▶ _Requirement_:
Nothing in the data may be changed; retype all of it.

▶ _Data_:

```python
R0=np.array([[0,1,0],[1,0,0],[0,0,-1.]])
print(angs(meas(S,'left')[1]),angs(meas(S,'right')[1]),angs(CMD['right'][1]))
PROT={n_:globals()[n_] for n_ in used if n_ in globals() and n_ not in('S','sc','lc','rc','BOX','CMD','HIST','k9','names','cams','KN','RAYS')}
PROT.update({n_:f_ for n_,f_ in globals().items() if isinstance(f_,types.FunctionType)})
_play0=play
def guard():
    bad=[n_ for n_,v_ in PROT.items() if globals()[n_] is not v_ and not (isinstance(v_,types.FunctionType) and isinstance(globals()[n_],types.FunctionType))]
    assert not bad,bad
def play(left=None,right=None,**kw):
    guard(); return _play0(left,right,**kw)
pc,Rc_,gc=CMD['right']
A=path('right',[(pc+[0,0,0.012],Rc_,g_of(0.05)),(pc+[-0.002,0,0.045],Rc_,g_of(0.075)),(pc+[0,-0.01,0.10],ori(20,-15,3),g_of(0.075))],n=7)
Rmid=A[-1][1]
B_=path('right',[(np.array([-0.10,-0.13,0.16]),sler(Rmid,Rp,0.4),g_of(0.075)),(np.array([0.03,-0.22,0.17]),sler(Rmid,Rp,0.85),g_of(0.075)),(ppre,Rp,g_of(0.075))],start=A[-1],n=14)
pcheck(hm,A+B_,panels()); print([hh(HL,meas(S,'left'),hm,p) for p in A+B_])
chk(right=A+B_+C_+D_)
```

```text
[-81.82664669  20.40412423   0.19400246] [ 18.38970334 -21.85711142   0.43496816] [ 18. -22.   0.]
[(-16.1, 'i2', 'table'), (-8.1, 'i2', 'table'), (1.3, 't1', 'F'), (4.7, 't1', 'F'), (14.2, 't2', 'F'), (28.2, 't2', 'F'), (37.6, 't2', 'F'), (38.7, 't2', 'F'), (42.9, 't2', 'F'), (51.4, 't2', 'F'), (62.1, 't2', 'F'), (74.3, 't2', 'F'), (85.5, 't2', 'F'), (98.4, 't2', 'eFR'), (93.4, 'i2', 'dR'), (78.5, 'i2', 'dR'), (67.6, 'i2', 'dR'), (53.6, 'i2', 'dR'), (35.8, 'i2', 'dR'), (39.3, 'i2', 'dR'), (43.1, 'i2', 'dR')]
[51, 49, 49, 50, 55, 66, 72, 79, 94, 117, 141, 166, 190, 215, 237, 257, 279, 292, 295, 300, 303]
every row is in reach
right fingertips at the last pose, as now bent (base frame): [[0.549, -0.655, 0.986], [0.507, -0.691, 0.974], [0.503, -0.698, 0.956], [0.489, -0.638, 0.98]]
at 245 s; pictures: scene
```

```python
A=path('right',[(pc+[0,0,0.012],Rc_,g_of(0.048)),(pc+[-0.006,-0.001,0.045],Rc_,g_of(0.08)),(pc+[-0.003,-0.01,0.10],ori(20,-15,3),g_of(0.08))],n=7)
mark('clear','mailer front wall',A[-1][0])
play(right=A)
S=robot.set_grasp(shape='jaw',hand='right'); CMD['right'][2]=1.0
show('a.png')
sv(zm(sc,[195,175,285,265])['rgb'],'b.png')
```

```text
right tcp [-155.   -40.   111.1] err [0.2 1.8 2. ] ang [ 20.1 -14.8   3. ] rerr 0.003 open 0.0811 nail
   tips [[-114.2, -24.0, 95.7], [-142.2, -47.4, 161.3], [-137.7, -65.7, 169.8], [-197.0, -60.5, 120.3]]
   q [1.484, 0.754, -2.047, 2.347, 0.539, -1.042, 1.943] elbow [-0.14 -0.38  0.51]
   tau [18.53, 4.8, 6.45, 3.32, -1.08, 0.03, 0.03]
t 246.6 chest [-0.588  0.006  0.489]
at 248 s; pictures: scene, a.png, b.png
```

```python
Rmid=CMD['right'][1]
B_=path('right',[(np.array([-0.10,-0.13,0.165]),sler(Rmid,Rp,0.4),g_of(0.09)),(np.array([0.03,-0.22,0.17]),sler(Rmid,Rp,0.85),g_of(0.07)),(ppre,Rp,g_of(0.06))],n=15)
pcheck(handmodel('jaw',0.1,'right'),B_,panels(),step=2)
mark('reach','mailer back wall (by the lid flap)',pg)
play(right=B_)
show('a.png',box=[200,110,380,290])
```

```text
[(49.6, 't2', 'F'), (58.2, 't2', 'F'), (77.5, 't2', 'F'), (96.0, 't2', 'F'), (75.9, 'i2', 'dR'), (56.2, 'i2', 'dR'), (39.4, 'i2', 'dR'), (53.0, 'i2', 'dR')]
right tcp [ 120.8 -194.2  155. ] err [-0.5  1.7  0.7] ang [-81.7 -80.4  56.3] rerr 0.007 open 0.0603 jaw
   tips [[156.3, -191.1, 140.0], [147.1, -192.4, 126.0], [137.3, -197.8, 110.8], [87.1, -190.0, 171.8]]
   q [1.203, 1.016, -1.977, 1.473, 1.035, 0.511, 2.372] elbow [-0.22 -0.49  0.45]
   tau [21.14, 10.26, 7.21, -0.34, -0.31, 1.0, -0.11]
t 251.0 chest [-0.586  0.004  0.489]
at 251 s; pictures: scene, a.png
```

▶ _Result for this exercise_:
```python
R0=np.array([[0,1,0],[1,0,0],[0,0,-1.]])
print(angs(meas(S,'left')[1]),angs(meas(S,'right')[1]),angs(CMD['right'][1]))
PROT={n_:globals()[n_] for n_ in used if n_ in globals() and n_ not in('S','sc','lc','rc','BOX','CMD','HIST','k9','names','cams','KN','RAYS')}
PROT.update({n_:f_ for n_,f_ in globals().items() if isinstance(f_,types.FunctionType)})
_play0=play
def guard():
    bad=[n_ for n_,v_ in PROT.items() if globals()[n_] is not v_ and not (isinstance(v_,types.FunctionType) and isinstance(globals()[n_],types.FunctionType))]
    assert not bad,bad
def play(left=None,right=None,**kw):
    guard(); return _play0(left,right,**kw)
pc,Rc_,gc=CMD['right']
A=path('right',[(pc+[0,0,0.012],Rc_,g_of(0.05)),(pc+[-0.002,0,0.045],Rc_,g_of(0.075)),(pc+[0,-0.01,0.10],ori(20,-15,3),g_of(0.075))],n=7)
Rmid=A[-1][1]
B_=path('right',[(np.array([-0.10,-0.13,0.16]),sler(Rmid,Rp,0.4),g_of(0.075)),(np.array([0.03,-0.22,0.17]),sler(Rmid,Rp,0.85),g_of(0.075)),(ppre,Rp,g_of(0.075))],start=A[-1],n=14)
pcheck(hm,A+B_,panels()); print([hh(HL,meas(S,'left'),hm,p) for p in A+B_])
chk(right=A+B_+C_+D_)
```

```text
[-81.82664669  20.40412423   0.19400246] [ 18.38970334 -21.85711142   0.43496816] [ 18. -22.   0.]
[(-16.1, 'i2', 'table'), (-8.1, 'i2', 'table'), (1.3, 't1', 'F'), (4.7, 't1', 'F'), (14.2, 't2', 'F'), (28.2, 't2', 'F'), (37.6, 't2', 'F'), (38.7, 't2', 'F'), (42.9, 't2', 'F'), (51.4, 't2', 'F'), (62.1, 't2', 'F'), (74.3, 't2', 'F'), (85.5, 't2', 'F'), (98.4, 't2', 'eFR'), (93.4, 'i2', 'dR'), (78.5, 'i2', 'dR'), (67.6, 'i2', 'dR'), (53.6, 'i2', 'dR'), (35.8, 'i2', 'dR'), (39.3, 'i2', 'dR'), (43.1, 'i2', 'dR')]
[51, 49, 49, 50, 55, 66, 72, 79, 94, 117, 141, 166, 190, 215, 237, 257, 279, 292, 295, 300, 303]
every row is in reach
right fingertips at the last pose, as now bent (base frame): [[0.549, -0.655, 0.986], [0.507, -0.691, 0.974], [0.503, -0.698, 0.956], [0.489, -0.638, 0.98]]
at 245 s; pictures: scene
```

```python
A=path('right',[(pc+[0,0,0.012],Rc_,g_of(0.048)),(pc+[-0.006,-0.001,0.045],Rc_,g_of(0.08)),(pc+[-0.003,-0.01,0.10],ori(20,-15,3),g_of(0.08))],n=7)
mark('clear','mailer front wall',A[-1][0])
play(right=A)
S=robot.set_grasp(shape='jaw',hand='right'); CMD['right'][2]=1.0
show('a.png')
sv(zm(sc,[195,175,285,265])['rgb'],'b.png')
```

```text
right tcp [-155.   -40.   111.1] err [0.2 1.8 2. ] ang [ 20.1 -14.8   3. ] rerr 0.003 open 0.0811 nail
   tips [[-114.2, -24.0, 95.7], [-142.2, -47.4, 161.3], [-137.7, -65.7, 169.8], [-197.0, -60.5, 120.3]]
   q [1.484, 0.754, -2.047, 2.347, 0.539, -1.042, 1.943] elbow [-0.14 -0.38  0.51]
   tau [18.53, 4.8, 6.45, 3.32, -1.08, 0.03, 0.03]
t 246.6 chest [-0.588  0.006  0.489]
at 248 s; pictures: scene, a.png, b.png
```

```python
Rmid=CMD['right'][1]
B_=path('right',[(np.array([-0.10,-0.13,0.165]),sler(Rmid,Rp,0.4),g_of(0.09)),(np.array([0.03,-0.22,0.17]),sler(Rmid,Rp,0.85),g_of(0.07)),(ppre,Rp,g_of(0.06))],n=15)
pcheck(handmodel('jaw',0.1,'right'),B_,panels(),step=2)
mark('reach','mailer back wall (by the lid flap)',pg)
play(right=B_)
show('a.png',box=[200,110,380,290])
```

```text
[(49.6, 't2', 'F'), (58.2, 't2', 'F'), (77.5, 't2', 'F'), (96.0, 't2', 'F'), (75.9, 'i2', 'dR'), (56.2, 'i2', 'dR'), (39.4, 'i2', 'dR'), (53.0, 'i2', 'dR')]
right tcp [ 120.8 -194.2  155. ] err [-0.5  1.7  0.7] ang [-81.7 -80.4  56.3] rerr 0.007 open 0.0603 jaw
   tips [[156.3, -191.1, 140.0], [147.1, -192.4, 126.0], [137.3, -197.8, 110.8], [87.1, -190.0, 171.8]]
   q [1.203, 1.016, -1.977, 1.473, 1.035, 0.511, 2.372] elbow [-0.22 -0.49  0.45]
   tau [21.14, 10.26, 7.21, -0.34, -0.31, 1.0, -0.11]
t 251.0 chest [-0.586  0.004  0.489]
at 251 s; pictures: scene, a.png
```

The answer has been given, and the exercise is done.